С А. К. Толстым у Гончарова установились тесные дружеские отношения, которые никогда затем не прерывались. Особенно сблизился Гончаров с поэтом-драматургом в период завершения и опубликования «Обрыва». «Его все любили за ум, за талант, но всего более за его добрый, открытый, честный и всегда веселый характер, — писал Гончаров в семидесятых годах о Толстом («Необыкновенная история»). — Все льнули к нему, как мухи; в доме у них постоянно была толпа — и так как граф был ровен и одинаково любезен и радушен со всеми, то у него собирались люди всех состояний, званий, умов, талантов, между прочим beau monde[186]. Графиня, тонкая и умная, развитая женщина, образованная, все читающая на четырех языках, понимающая и любящая искусства, литературу — словом, одна из немногих по образованию женщин». Гончарова они звали к себе беспрестанно, и он бывал у них почти ежедневно.

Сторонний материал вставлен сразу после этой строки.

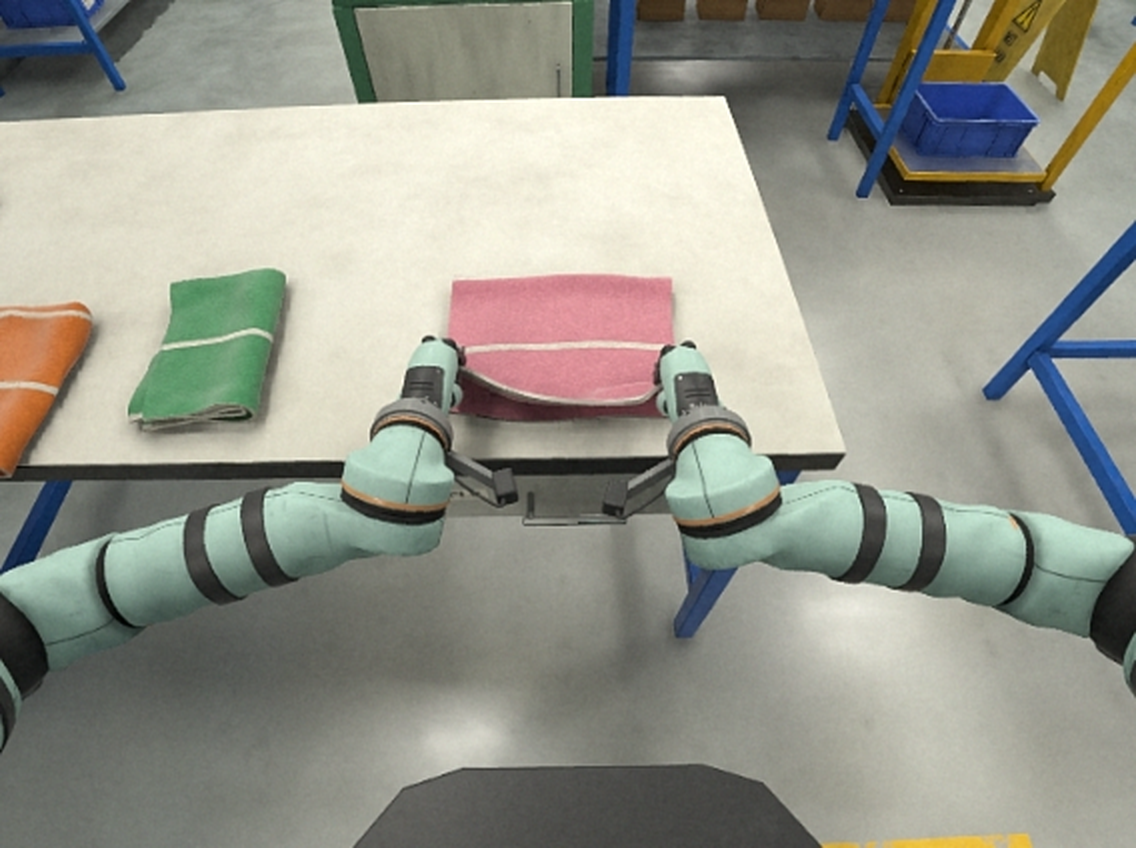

Летом 1865 года, «похитив три месяца свободы от службы», Гончаров поехал вновь за границу. Находясь в Мариенбаде, он пытался работать над «Обрывом». В письме к С. А. Никитенко из Мариенбада (от 1 июля 1865 года) он писал: «Начал было перебирать свои тетради, писать или, лучше сказать, царапать и нацарапал две-три главы, но… Но ничего из этого не выйдет… «Отчего же не выйдет?» — опять спросите вы, а оттого, что оставалось, как казалось мне, перейти только речку, чтоб быть на другой стороне, а когда теперь подошел к реке, то увидел, что она — не река, а море, т. е. другими словами, я думал, что у меня уже половина романа вчерне написана, а оказалось, что у меня только собран материал и что другая, главная половина, и составляет все и что для одоления ее нужно, кроме таланта, много времени».

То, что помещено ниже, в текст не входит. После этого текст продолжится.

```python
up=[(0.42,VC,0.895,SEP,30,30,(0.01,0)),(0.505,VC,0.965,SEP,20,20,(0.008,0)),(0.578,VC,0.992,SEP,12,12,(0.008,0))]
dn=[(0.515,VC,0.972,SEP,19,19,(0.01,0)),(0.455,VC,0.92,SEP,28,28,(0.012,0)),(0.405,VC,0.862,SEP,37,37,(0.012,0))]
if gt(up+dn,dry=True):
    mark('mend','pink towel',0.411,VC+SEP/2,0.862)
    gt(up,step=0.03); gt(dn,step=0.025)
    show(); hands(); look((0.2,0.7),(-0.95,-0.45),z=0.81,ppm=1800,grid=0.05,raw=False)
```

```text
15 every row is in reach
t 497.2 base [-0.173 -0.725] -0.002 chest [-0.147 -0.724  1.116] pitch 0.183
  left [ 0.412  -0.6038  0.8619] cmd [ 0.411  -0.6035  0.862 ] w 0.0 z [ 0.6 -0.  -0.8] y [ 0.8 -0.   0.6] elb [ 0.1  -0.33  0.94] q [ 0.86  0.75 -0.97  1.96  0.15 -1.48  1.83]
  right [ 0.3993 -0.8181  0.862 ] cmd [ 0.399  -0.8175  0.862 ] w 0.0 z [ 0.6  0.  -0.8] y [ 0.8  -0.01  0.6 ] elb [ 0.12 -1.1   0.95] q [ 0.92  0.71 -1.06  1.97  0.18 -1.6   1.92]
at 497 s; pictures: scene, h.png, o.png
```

Таким образом, писатель ясно видел, что сама жизнь требует от него перестройки всего прежнего замысла романа, более широкого и острого отображения действительности, новых явлений в ней, ответа на жгучие вопросы современности. Именно потому все написанное казалось ему только «рекой», а все, что предстояло написать — целым «морем».